A recap of FGCU’s Symphonic Band concert
The theme of the April 26 Symphonic Band concert was “Breaking Barriers,” and as Director Troy Jones pointed out before the intermission, that theme fit Florida Gulf Coast University’s music program well.
When Jones introduced Clifton Williams’ “Dedicatory Overture,” he observed that the piece was on his first music program as a director at FGCU in 2009. The changes between now and then “speak to the growth of the music program and this ensemble,” Jones said.
According to Rod Chesnutt, Ph.D., head of instrumental studies, the music program has grown every year since it began in 2006.
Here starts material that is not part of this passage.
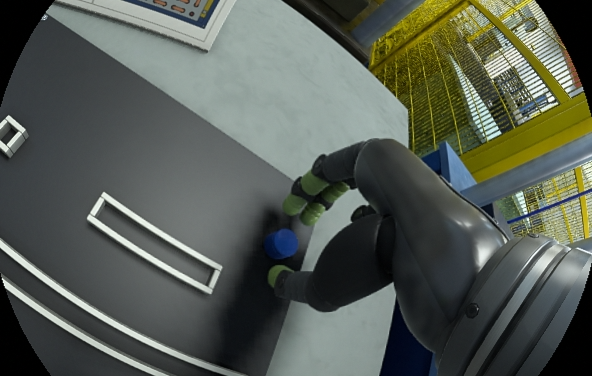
“We started with 23 majors and now we have a little over 150,” Chesnutt said.
In 2006, the music program had five faculty members. Now it has 11 full-time faculty and 20 adjuncts. Bower has also been able to expand the number of ensembles it offers, from one symphonic band to five large ensembles and many smaller ensembles.
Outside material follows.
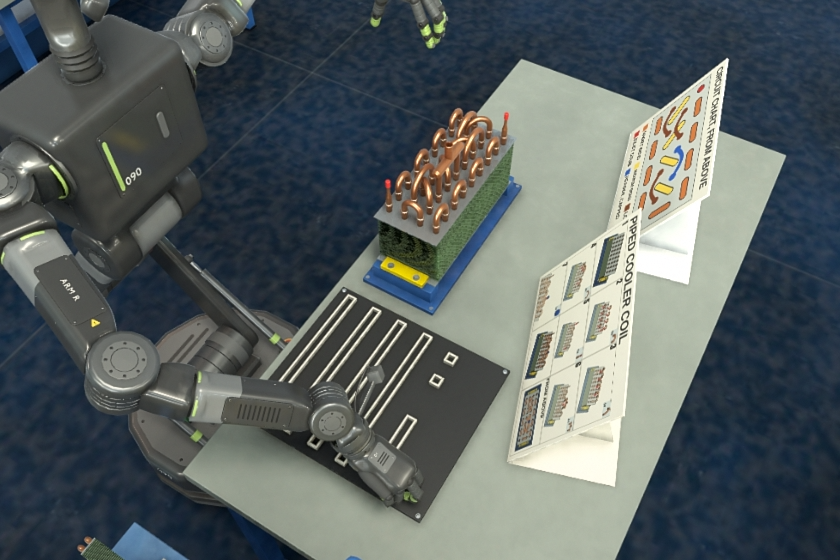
“The more students we have engaged with it, the more we are able to provide what they want,” Chesnutt said.
A lot of students who participate in the ensembles are not music majors, which Chesnutt says speaks to the approachability of the music program.
“We love having them in the ensembles — it’s one of the reasons ensembles exist,” Chesnutt said. “Probably about three-quarters of our symphonic band and basketball band are non-majors.”
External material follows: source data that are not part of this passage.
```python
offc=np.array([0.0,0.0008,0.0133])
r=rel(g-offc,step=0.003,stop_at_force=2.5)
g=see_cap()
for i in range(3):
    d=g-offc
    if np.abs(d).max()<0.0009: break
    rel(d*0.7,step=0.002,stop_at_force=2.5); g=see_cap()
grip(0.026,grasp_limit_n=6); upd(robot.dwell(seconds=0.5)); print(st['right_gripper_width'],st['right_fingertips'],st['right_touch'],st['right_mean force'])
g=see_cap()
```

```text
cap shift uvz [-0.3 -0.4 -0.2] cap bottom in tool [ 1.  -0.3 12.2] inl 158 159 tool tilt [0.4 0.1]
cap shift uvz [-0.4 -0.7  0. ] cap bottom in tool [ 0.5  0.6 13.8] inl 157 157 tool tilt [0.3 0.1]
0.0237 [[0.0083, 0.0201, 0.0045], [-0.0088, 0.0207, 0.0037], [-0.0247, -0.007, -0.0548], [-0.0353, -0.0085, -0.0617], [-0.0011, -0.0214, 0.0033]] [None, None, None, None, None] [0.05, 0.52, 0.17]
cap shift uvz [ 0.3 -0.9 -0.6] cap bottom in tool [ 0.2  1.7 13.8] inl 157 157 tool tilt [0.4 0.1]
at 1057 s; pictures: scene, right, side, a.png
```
Because of the relatively small size of Bower’s music program, students are given opportunities that they may not receive at a larger program. For example, each spring the top two students from the instrumental conducting course are chosen to conduct a piece at either the symphonic band or wind orchestra concert.
This year, music education majors Josh Walkuski and Alex MacDonald were chosen for those spots.
“They got to program the work and rehearse the work,” Chesnutt said. He says opportunities such as that one are “kind of why we’re here.”
“I went to Florida State and I’ve taught at the University of Nebraska, so I know what large universities do,” Chesnutt said. “Because we are undergraduate-focused, our music majors get a lot of performance opportunities that they would not get at a larger university.”
Chesnutt is proud of the music program, but in the future he would like to expand the concert band and the jazz ensemble.
Because there is not a large concert auditorium on campus, FGCU’s larger ensembles frequently perform at Palmetto Ridge High School and Lamb of God Church. Chesnutt hopes that an on-campus concert hall is in the music program’s future.
“It’s in the master plan, but we need enough funding,” Chesnutt said.